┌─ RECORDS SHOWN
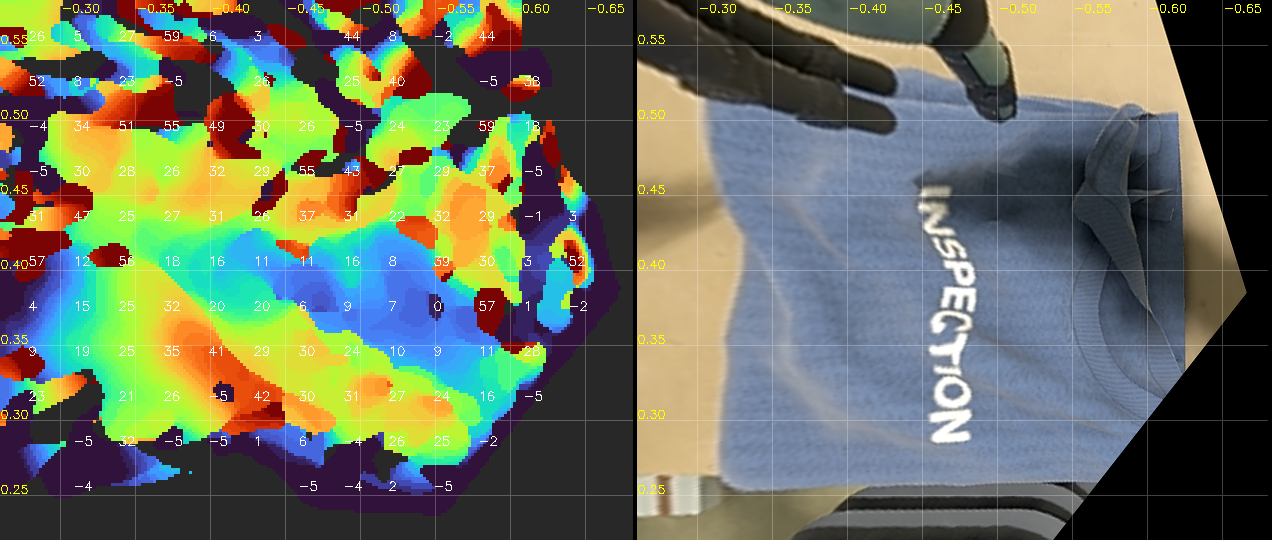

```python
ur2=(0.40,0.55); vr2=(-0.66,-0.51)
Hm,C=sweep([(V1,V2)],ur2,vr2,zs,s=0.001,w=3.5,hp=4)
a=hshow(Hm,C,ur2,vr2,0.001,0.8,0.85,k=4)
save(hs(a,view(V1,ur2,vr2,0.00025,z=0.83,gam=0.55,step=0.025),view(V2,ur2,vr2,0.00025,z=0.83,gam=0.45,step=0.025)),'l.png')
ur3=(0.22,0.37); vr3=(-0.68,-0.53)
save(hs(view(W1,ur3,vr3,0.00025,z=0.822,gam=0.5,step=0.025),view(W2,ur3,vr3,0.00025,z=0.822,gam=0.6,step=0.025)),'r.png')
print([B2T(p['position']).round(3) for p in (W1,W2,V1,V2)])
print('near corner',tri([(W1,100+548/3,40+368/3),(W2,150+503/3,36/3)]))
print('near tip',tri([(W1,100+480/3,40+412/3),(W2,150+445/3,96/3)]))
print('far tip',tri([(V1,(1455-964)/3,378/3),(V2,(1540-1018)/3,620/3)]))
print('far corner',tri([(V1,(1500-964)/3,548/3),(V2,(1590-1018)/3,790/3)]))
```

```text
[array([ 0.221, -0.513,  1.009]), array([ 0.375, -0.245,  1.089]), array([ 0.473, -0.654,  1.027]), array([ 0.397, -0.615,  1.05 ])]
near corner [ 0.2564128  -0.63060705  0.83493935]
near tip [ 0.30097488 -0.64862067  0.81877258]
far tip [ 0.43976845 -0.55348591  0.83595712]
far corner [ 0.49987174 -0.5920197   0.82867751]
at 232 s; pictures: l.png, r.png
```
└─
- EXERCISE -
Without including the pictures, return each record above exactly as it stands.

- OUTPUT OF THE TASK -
```python
ur2=(0.40,0.55); vr2=(-0.66,-0.51)
Hm,C=sweep([(V1,V2)],ur2,vr2,zs,s=0.001,w=3.5,hp=4)
a=hshow(Hm,C,ur2,vr2,0.001,0.8,0.85,k=4)
save(hs(a,view(V1,ur2,vr2,0.00025,z=0.83,gam=0.55,step=0.025),view(V2,ur2,vr2,0.00025,z=0.83,gam=0.45,step=0.025)),'l.png')
ur3=(0.22,0.37); vr3=(-0.68,-0.53)
save(hs(view(W1,ur3,vr3,0.00025,z=0.822,gam=0.5,step=0.025),view(W2,ur3,vr3,0.00025,z=0.822,gam=0.6,step=0.025)),'r.png')
print([B2T(p['position']).round(3) for p in (W1,W2,V1,V2)])
print('near corner',tri([(W1,100+548/3,40+368/3),(W2,150+503/3,36/3)]))
print('near tip',tri([(W1,100+480/3,40+412/3),(W2,150+445/3,96/3)]))
print('far tip',tri([(V1,(1455-964)/3,378/3),(V2,(1540-1018)/3,620/3)]))
print('far corner',tri([(V1,(1500-964)/3,548/3),(V2,(1590-1018)/3,790/3)]))
```

```text
[array([ 0.221, -0.513,  1.009]), array([ 0.375, -0.245,  1.089]), array([ 0.473, -0.654,  1.027]), array([ 0.397, -0.615,  1.05 ])]
near corner [ 0.2564128  -0.63060705  0.83493935]
near tip [ 0.30097488 -0.64862067  0.81877258]
far tip [ 0.43976845 -0.55348591  0.83595712]
far corner [ 0.49987174 -0.5920197   0.82867751]
at 232 s; pictures: l.png, r.png
```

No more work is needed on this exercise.